神は預言者に、このような約束を破る集団を滅ぼすよう命じました。そのためイスラム教徒は、バヌー・ゴライザ族の城砦を包囲し、少し後にそこに入っていきました。この出来事の中で、抵抗した人々は殺害されましたが、彼らの多くは降伏し、武器を地面に置きました。この戦争の結果、約束を破ったユダヤ教徒はメディナから追われました。この戦争は、経済的な点からも、イスラム教徒に多くの戦利品をもたらしました。そのひとつが庭園や農地であり、それらはイスラム教徒の間で分割されました。
第26節~第27節の教えを
- イスラムは、イスラム教徒以外の人々との平和的な共存を進めています。とはいえそれは、彼らもまた、イスラム教徒との平和を望んでいる場合に限られ、イスラムの敵と協力することではありません。
- 敵の強力な装備に対し、臆病になってはなりません。なぜなら、神は時に、彼らの心に恐怖を植えつけることで、あなた方を彼らに勝利させることがあるからです。

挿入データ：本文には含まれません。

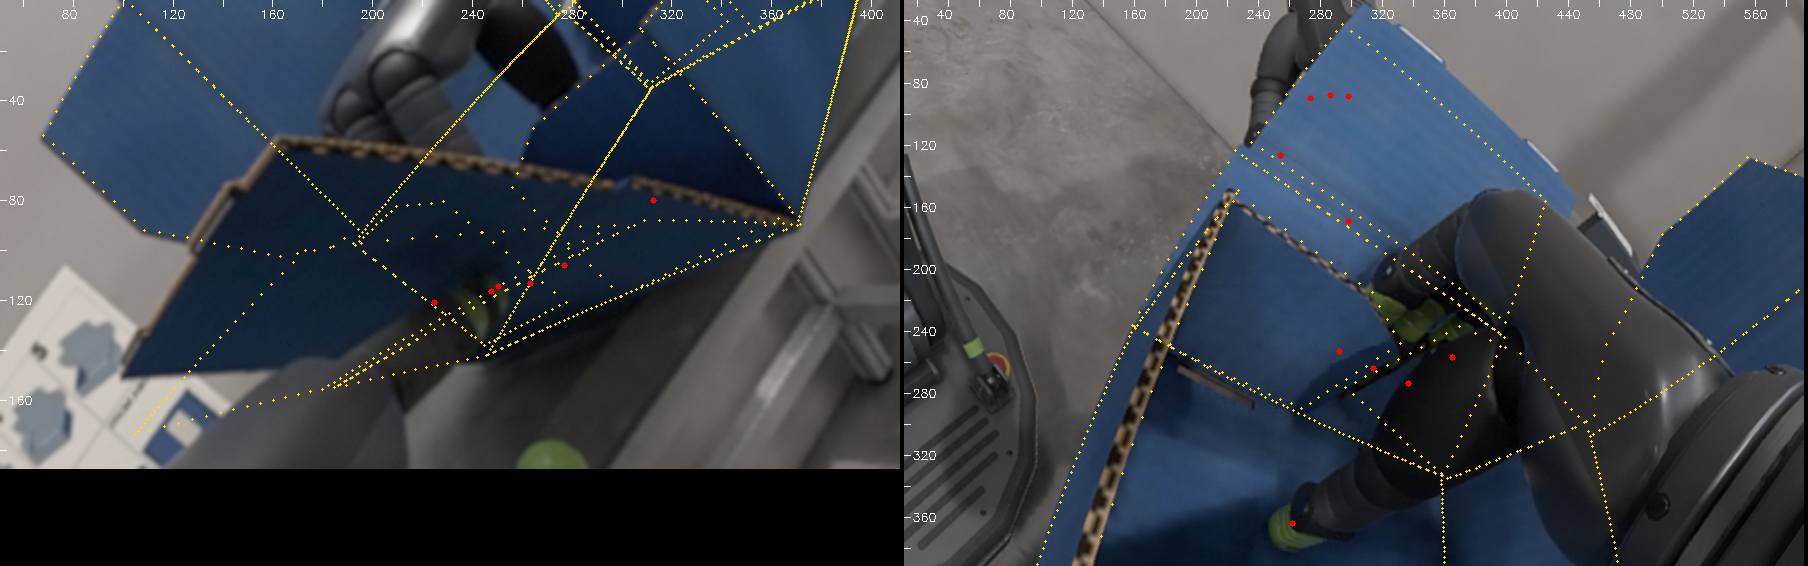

- イスラム社会の問題に対処する際には、物質的な面だけでなく、神の助けも考慮に入れましょう。
第28節
「預言者よ、汝の妻たちに言え、『現世の生活とその華やかさを求めるのであれば、あなた方を豊かにし、よい方法によってあなた方を解放しよう。」
(28)یَا أَیُّهَا النَّبِیُّ قُلْ لأزْوَاجِکَ إِنْ کُنْتُنَّ تُرِدْنَ الْحَیَاةَ الدُّنْیَا وَزِینَتَهَا فَتَعَالَیْنَ أُمَتِّعْکُنَّ وَأُسَرِّحْکُنَّ سَرَاحًا جَمِیلا
第29節
「だが、もし神と預言者と来世の住みかを望むのであれば、神はあなた方のうちの善良な人々に大きな報奨を用意している』と」
(29)وَإِنْ کُنْتُنَّ تُرِدْنَ اللَّهَ وَرَسُولَهُ وَالدَّارَ الآخِرَةَ فَإِنَّ اللَّهَ أَعَدَّ لِلْمُحْسِنَاتِ مِنْکُنَّ أَجْرًا عَظِیمًا
アハザーブの戦いが終わり、この2つの節は再び、預言者の妻たちに関する、この章の前半の節に戻り、彼女たちに対して次のように語っています。「あなた方預言者の妻たちは、預言者のように、イスラム教徒の女性たちの良き手本とならなければならない。王妃たちのように、現世の金銀財宝や華やかな住宅、衣服に恵まれることを期待すべきではない」
いずれにせよ、神がすべての敬虔な人間の模範としている預言者の地位を守るためには、宗教的な責務を、あらゆる問題よりも重視する必要があります。そのため、預言者は妻たちに対し、次のように宣言しなければなりません。「預言者の妻であるからといって、他の人たちよりも華やかで優れた生活を送ることを期待しても、そのような望みが叶うことはなく、あなた方は私と別れることができる。だがもし、他のイスラム教徒の女性たちのように普通の生活を送り、神のために現世の苦難に耐え、必要な場合には善を行おうとするのであれば、神は最後の審判であなた方に報奨を与えてくださるだろう」
第28節~第29節の教え
- イスラムの指導者たちの家族は、華やかな生活を送るべきではありません。指導者や彼らに近い人々は、人々に注目されています。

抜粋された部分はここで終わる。